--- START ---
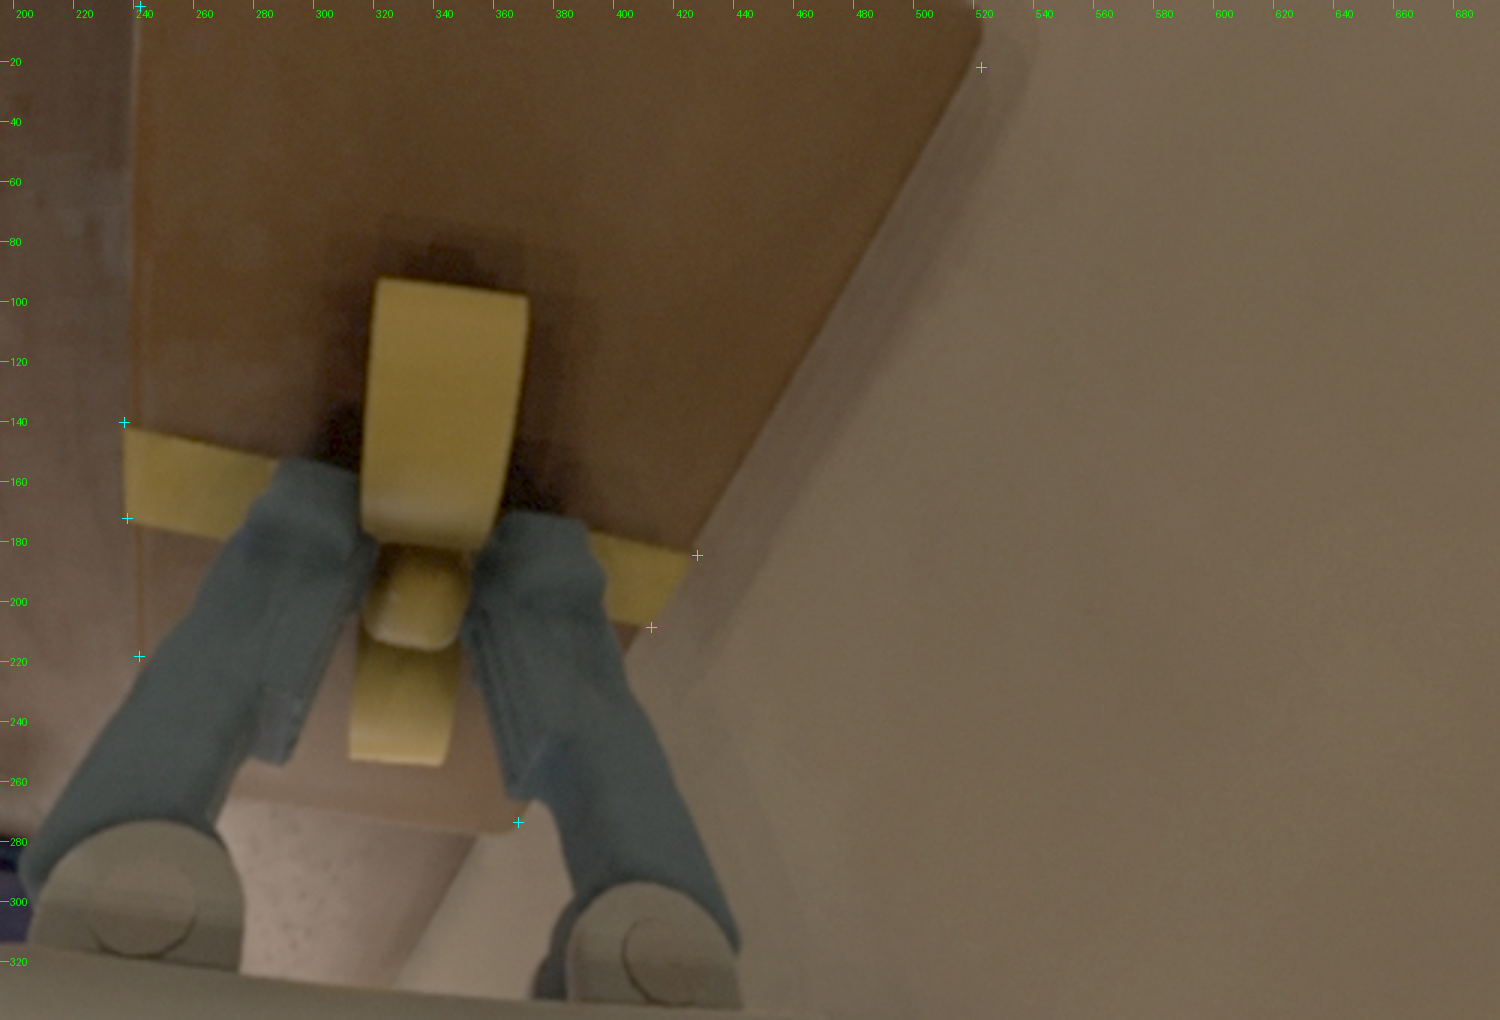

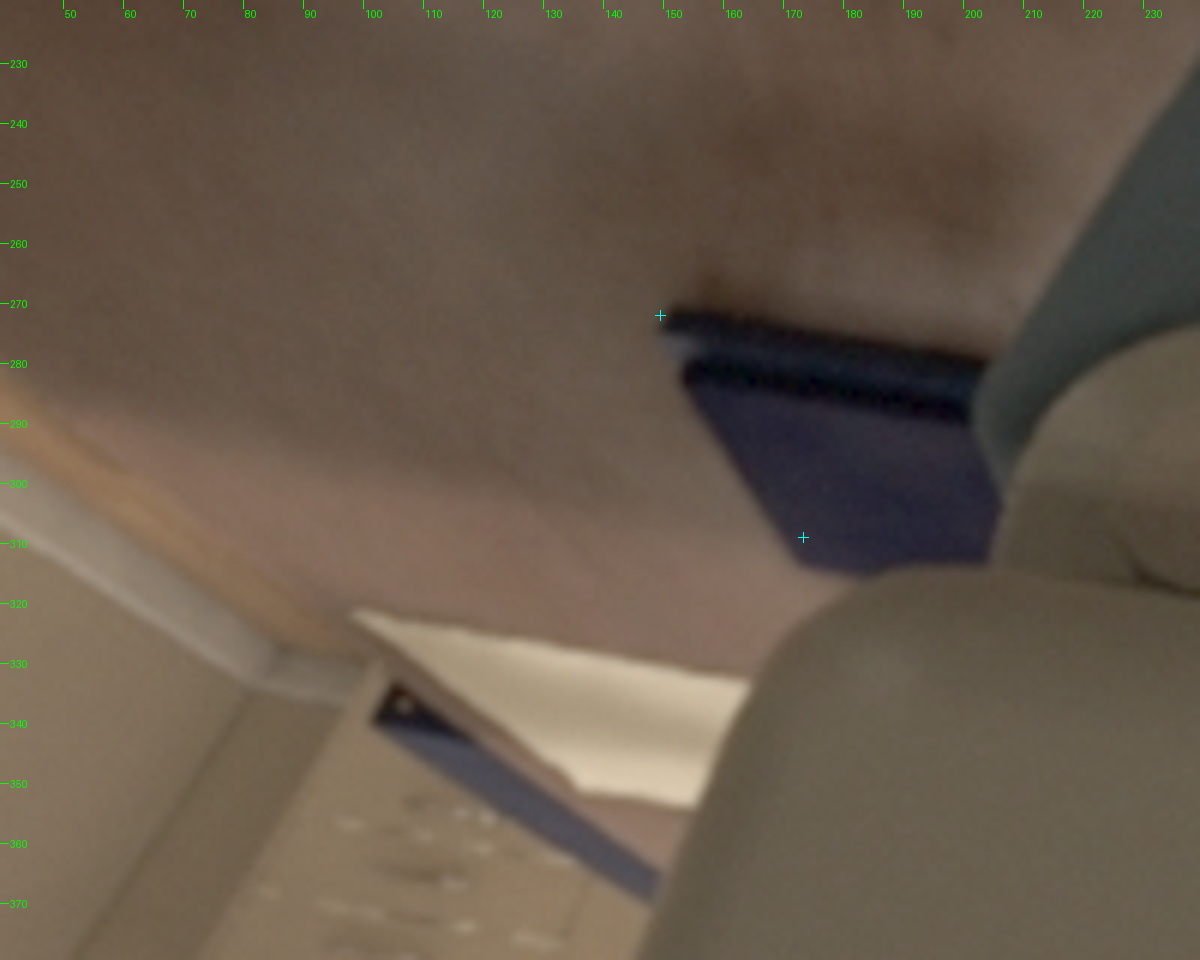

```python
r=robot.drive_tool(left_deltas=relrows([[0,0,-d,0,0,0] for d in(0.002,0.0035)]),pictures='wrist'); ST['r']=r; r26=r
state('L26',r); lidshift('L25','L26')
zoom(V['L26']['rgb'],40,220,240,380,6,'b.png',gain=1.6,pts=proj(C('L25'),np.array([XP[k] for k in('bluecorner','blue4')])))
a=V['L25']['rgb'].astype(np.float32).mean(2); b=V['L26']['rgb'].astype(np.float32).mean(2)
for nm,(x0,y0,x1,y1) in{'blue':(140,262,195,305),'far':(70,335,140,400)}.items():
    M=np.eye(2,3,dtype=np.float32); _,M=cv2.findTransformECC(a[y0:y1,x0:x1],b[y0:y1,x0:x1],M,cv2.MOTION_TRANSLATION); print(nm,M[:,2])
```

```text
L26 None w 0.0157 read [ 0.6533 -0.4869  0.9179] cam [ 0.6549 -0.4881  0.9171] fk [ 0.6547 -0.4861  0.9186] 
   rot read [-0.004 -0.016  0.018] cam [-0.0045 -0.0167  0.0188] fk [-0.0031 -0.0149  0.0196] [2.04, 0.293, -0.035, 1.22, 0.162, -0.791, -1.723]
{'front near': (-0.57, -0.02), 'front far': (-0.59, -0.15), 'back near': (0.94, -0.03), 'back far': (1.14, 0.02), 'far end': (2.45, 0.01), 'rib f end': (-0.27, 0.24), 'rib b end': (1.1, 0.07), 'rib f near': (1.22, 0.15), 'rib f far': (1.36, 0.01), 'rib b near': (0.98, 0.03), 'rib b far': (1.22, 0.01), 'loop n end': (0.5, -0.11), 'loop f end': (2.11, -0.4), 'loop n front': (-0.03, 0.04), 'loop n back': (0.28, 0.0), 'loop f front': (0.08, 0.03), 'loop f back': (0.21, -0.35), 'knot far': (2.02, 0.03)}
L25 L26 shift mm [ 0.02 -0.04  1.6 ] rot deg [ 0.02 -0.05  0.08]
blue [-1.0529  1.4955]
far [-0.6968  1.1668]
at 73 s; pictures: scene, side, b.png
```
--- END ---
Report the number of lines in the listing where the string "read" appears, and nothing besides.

2